Example: Turning a Messy Function Into One You Can Test
Before:
function processOrder($order) {
if(!$order->id) throw new Exception('No ID');
$tax = 0;
if ($order->country === 'BG') {
$tax = $order->total * 0.20;
} else if ($order->country === 'DE') {
$tax = $order->total * 0.19;
}
// Lots more branching...
// Sends email, writes to DB, calls payment gateway…
}
Plate washed:
/**
* Calculate VAT for an order based on country.
* Pure function: given (total, country) -> VAT amount.
*/
function vatFor(string $country, float $total): float {
return match($country) {
'BG' => $total * 0.20,
'DE' => $total * 0.19,
default => 0.0,
};
}
Now your main function calls vatFor()
instead of inlining logic. You added a micro-test for vatFor()

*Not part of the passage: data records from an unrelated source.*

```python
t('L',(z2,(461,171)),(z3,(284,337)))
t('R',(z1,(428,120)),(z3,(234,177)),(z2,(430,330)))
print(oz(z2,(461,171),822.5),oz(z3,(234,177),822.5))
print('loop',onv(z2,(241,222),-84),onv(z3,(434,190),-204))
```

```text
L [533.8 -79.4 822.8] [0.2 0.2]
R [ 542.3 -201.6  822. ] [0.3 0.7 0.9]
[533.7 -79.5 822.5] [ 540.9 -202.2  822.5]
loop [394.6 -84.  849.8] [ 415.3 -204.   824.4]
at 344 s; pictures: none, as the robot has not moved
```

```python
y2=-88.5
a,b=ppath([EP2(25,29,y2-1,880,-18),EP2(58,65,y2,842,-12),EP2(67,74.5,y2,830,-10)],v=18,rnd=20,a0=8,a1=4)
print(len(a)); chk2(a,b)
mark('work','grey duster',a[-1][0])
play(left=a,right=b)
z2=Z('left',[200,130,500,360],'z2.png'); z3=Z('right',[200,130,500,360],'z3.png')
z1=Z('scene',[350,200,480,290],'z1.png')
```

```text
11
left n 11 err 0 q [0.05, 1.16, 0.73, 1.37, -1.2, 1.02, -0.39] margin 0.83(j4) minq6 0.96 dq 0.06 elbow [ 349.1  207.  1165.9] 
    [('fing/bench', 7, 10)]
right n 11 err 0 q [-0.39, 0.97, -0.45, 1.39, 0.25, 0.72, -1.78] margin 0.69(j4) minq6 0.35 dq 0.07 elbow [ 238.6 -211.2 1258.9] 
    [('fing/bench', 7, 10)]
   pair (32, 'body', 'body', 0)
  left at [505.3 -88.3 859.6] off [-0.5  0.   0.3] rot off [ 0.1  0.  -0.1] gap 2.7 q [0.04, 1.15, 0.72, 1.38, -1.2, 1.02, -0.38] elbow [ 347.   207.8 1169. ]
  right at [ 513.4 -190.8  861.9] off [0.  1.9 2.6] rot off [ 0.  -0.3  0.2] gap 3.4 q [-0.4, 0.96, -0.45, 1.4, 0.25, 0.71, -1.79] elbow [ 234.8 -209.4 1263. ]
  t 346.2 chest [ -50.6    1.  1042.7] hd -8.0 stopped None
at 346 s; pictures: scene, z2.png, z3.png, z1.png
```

. That’s one extra plate—simple, contained, helpful.
Final Thoughts
One more plate is tiny. That’s the point. You don’t need heroic refactors to keep a codebase healthy; you need a culture of small, consistent care. Make it a habit, bake it into your process, and in a year you’ll wonder why your kitchen isn’t a disaster—because you never let it become one.

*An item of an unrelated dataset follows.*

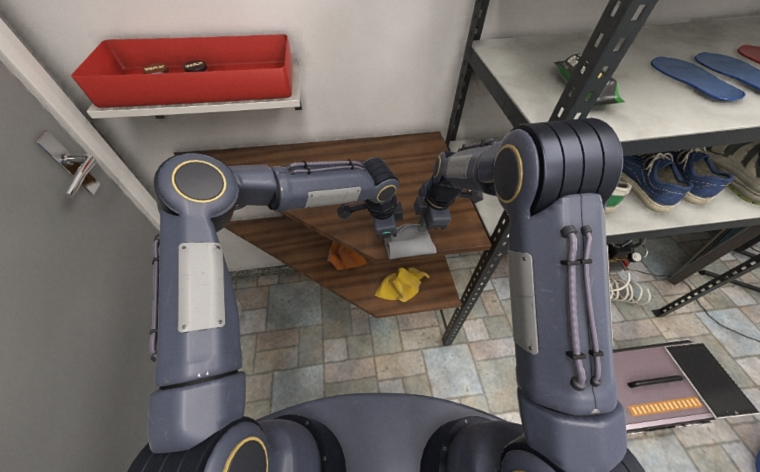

Call to Action: Next time you touch a file, ask yourself: "Which extra plate can I wash before I commit this change?" Then do it. Repeat. Change culture, one spotless plate at a time.
Sources & Further Reading
- Robert C. Martin (“Uncle Bob”) – Boy Scout Rule: “The Boy Scout Rule” from 97 Things Every Programmer Should Know.
- Ward Cunningham – Technical Debt Metaphor: Cunningham’s original explanation of Technical Debt on Martin Fowler’s site.
- Martin Fowler – Continuous Micro-Refactoring: Fowler’s book, Refactoring: Improving the Design of Existing Code.
- Kent Beck – “Make it work, make it right, make it fast”: An explanation of the mantra by Ron Jeffries.
- Andrew Hunt & David Thomas – Broken Windows in Software: The concept is detailed in their book, The Pragmatic Programmer.